Et ne m'espargne ta bouche;
Incontinent tu mourras:
Lors tu te repentiras
De m'avoir été farouche.
Hélas! sa douce jouvence est passée, mais elle ne peut se repentir!
Lorsqu'elle avait terminé cette suave mélopée, elle se levait brusquement et m'enlaçant par derrière, m'étreignant comme un être qu'on peut perdre, me renversant sur sa gorge, elle m'embrassait avec avidité, elle se donnait à moi, elle était affolée comme si elle eut compté ses jours et ses nuits, et juré de ne rien regretter selon les présages du poète vendômois.

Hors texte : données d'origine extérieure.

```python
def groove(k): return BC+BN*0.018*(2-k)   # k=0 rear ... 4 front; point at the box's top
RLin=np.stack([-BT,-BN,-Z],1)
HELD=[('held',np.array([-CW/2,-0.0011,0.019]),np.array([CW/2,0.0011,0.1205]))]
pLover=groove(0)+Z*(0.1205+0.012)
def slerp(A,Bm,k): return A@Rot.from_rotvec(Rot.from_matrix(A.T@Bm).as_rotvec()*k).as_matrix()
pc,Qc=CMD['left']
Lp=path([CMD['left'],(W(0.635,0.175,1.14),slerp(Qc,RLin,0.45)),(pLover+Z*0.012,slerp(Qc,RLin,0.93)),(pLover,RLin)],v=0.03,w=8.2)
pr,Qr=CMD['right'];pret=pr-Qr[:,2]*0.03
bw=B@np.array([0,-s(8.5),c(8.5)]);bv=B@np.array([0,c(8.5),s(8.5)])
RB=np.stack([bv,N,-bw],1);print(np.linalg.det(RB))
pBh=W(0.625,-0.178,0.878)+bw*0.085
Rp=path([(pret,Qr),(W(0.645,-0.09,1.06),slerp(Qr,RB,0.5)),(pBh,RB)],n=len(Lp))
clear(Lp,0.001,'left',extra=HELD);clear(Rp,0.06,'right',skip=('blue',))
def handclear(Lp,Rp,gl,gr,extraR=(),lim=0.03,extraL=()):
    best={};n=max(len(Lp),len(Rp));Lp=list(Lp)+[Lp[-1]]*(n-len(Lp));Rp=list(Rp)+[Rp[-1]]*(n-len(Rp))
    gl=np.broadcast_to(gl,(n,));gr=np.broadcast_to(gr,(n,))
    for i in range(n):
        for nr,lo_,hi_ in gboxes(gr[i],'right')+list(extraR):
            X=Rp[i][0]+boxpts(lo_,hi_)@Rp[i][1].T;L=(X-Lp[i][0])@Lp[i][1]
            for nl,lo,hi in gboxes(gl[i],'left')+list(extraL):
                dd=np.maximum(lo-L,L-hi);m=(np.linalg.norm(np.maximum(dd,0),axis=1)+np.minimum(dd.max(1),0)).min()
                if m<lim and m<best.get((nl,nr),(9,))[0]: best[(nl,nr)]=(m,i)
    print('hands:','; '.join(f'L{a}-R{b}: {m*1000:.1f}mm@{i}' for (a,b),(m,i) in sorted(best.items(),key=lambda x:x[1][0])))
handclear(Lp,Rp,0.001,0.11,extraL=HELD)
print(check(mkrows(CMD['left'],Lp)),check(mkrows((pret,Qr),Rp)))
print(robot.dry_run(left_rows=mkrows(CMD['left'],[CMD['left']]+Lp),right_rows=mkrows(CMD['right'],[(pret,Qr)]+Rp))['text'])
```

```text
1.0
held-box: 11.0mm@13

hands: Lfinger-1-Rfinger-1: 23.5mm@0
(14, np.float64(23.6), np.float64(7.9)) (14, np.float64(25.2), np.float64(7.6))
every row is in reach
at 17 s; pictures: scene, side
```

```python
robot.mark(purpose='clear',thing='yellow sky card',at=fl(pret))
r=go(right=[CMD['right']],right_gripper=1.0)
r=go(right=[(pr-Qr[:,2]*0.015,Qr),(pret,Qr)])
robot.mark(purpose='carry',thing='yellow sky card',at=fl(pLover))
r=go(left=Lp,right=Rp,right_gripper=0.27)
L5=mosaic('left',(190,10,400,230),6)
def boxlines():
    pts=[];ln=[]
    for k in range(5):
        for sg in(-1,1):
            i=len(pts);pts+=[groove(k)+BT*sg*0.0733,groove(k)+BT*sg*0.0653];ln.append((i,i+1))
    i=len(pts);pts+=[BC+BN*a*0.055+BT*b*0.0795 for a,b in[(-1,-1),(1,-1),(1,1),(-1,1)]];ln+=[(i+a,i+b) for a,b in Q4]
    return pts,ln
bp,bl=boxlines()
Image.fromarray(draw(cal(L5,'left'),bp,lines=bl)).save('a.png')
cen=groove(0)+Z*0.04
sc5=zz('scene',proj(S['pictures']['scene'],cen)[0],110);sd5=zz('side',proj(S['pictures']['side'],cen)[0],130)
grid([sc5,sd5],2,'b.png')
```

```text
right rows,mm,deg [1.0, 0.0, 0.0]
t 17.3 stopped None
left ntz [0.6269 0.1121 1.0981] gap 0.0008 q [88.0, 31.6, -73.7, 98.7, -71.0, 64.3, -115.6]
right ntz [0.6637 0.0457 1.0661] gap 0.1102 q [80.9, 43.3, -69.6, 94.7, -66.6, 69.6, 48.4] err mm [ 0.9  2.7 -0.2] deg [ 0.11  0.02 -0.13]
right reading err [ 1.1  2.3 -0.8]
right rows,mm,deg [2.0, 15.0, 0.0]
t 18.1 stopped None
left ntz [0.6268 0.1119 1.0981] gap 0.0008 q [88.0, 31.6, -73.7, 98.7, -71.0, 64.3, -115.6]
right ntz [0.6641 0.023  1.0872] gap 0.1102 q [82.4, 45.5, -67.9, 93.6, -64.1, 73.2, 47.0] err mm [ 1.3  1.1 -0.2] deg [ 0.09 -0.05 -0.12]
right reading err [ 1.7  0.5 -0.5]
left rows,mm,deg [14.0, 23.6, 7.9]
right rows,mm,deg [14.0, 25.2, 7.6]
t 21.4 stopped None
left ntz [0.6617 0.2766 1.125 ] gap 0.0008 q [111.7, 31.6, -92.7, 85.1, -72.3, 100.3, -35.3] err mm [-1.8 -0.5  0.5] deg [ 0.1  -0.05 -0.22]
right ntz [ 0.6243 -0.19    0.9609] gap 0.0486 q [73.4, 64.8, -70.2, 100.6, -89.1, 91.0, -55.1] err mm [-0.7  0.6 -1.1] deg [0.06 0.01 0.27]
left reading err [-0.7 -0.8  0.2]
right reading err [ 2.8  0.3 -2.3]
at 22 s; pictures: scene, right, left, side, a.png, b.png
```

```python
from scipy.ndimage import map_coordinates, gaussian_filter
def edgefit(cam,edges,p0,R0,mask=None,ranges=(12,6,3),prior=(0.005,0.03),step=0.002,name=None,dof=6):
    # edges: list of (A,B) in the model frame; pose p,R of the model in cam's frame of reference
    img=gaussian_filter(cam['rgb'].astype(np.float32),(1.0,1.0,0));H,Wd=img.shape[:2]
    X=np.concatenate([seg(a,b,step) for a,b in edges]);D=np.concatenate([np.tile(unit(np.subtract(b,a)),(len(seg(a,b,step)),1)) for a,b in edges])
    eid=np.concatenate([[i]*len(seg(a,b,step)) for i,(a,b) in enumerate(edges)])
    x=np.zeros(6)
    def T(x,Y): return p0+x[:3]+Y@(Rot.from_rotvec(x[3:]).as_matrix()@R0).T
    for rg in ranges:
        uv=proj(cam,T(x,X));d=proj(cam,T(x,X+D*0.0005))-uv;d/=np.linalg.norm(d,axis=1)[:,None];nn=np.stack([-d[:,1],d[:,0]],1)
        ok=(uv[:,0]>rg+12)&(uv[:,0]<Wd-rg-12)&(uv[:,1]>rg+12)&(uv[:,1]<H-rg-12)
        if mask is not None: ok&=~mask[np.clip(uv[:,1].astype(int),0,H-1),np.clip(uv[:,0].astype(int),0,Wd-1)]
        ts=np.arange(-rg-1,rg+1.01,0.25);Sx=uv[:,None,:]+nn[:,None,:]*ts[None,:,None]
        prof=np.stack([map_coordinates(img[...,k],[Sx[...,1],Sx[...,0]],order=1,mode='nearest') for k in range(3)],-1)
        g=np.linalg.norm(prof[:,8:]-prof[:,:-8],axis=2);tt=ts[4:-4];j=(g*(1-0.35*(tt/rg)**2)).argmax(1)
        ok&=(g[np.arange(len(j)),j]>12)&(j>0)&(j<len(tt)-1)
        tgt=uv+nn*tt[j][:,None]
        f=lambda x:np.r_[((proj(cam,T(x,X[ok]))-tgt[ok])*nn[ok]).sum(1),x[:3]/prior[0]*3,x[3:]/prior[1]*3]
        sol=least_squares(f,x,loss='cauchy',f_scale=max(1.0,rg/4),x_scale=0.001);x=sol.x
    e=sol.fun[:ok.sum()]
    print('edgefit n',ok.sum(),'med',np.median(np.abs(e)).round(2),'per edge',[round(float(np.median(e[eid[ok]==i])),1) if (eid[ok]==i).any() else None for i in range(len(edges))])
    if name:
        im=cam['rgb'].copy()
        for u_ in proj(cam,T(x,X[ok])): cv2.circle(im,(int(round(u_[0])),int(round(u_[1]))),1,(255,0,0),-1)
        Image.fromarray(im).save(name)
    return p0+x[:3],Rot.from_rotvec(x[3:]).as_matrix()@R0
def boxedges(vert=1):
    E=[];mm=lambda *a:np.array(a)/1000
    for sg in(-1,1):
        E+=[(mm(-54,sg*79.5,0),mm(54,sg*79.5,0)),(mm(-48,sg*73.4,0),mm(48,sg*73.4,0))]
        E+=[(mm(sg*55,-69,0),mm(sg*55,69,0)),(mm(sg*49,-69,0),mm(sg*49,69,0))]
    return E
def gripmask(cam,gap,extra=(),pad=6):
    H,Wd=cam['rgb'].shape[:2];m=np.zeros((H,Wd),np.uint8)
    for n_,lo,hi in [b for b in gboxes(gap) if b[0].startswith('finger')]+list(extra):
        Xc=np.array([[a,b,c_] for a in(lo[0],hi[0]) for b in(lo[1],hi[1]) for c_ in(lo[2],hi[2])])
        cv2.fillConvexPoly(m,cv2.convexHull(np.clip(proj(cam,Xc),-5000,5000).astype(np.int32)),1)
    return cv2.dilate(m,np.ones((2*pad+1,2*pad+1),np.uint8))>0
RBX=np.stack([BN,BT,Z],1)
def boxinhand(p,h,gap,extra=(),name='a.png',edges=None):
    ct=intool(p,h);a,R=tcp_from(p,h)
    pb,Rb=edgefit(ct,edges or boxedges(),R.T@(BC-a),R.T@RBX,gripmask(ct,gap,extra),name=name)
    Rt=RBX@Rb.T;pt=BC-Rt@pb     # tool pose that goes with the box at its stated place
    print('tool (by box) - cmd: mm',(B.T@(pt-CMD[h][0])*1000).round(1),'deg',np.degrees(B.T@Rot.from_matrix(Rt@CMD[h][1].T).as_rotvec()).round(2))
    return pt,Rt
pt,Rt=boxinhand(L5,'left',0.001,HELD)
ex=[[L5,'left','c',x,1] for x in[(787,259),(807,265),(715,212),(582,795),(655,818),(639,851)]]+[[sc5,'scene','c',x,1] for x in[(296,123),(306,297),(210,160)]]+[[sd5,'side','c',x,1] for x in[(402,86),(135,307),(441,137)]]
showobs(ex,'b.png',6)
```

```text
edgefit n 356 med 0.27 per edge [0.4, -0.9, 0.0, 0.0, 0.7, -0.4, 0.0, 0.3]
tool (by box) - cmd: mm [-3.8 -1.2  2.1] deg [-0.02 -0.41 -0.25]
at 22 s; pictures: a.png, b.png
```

En ouvrant ce tiroir je trouve ses lettres et les miennes: tout un roman qu'il faut laisser inédit, à l'abri du vulgaire. Une une, je les relis sans y trouver de quoi brutaliser la délicatesse de mes souvenirs; ces tendres billets parfumés ont une candeur de passion, une verve d'amour, un brillant d'expression qui me transportent. Le coeur a son style et son éloquence, l'un et l'autre sont simples et touchants, ils frappent plutôt l'âme qu'ils n'éblouissent l'esprit; ils ont le pathétique de la foi et la grande beauté des paroles soudainement issues des sensations mêmes qui les ont fait proférer.—A quelle école autre que l'amour, une femme pourrait-elle apprendre un art si fin d'analyse? Sur quelle palette d'adjectifs, dans quels dictionnaires des passions puiserait-elle ces nuances expressives, à la fois sobres et alambiquées?
Le cerveau livre hâtivement ses trésors quand l'incendie est allumé dans le coeur et que la raison en s'enfuyant laisse tout au pillage des sentiments majeurs.—Il est des pages qui me feraient pleurer et rougir de plaisir au même instant, il en est d'autres que je déguste savoureusement dans ma tête, comme ces sucreries quintessenciées qu'on laisse fondre en gourmet sur les muqueuses les plus sensuelles. Jolies pattes de mouches, coquetteries féminines, petits mots doucereux, locutions adorables, néologismes venus de l'âme, à quelle littérature peut-on vous comparer! Comme Mme de Sévigné est froide et minaudière auprès des vivantes amoureuses et des brûlants épistoliers.
Près de ses lettres, dans une vaste cassette de Lapis-lazuli enchâssé d'or, sa longue chevelure blonde est étendue plusieurs fois roulée sur elle-même. Elle me l'avait promise maintes fois, et lorsqu'elle resta blémie sur l'oreiller, froide et presque violacée, j'eus l'héroïque volonté de couper moi-même cette toison superbe, je fis crier les ciseaux dans cette chevelure ruisselante, à la racine, et je me pris à sanglotter puérilement, quand je vis cette chère petite tête de morte, rase, mignonne et garçonnière, comme ces visages étranges de babys des peintures anglaises.—N'ai-je pas eu depuis souvent la faiblesse de sortir ces nattes de leur écrin, de les baiser avec passion, de les manier, de les tresser, de me complaire à les enlacer autour de mes bras, de mon cou et quelquefois de m'endormir avec elles.—On a dit avec vérité: En amour plus on est délicat, plus on s'amuse aux bagatelles. Mais ces bagatelles des amours défuntes, de quel nom peut-on les nommer?
Ici, dans un coffret étroit de bois de rose, je retrouve une branche de lilas fanée, cueillie, au printemps de l'année, dans l'Eldorado des jouissances complètes, à la campagne, pendant une nuit étoilée et sereine où j'éprouvai, en sa possession, des sensations si fraîches et si entières que je fus heureux jusques aux larmes. Nulle page de mon existence galante n'a pu et ne pourra jamais effacer la félicité immense, l'épanouissement de joie intime qui me ravit alors en faisant tressaillir jusqu'aux fibres les plus tenues de mon être.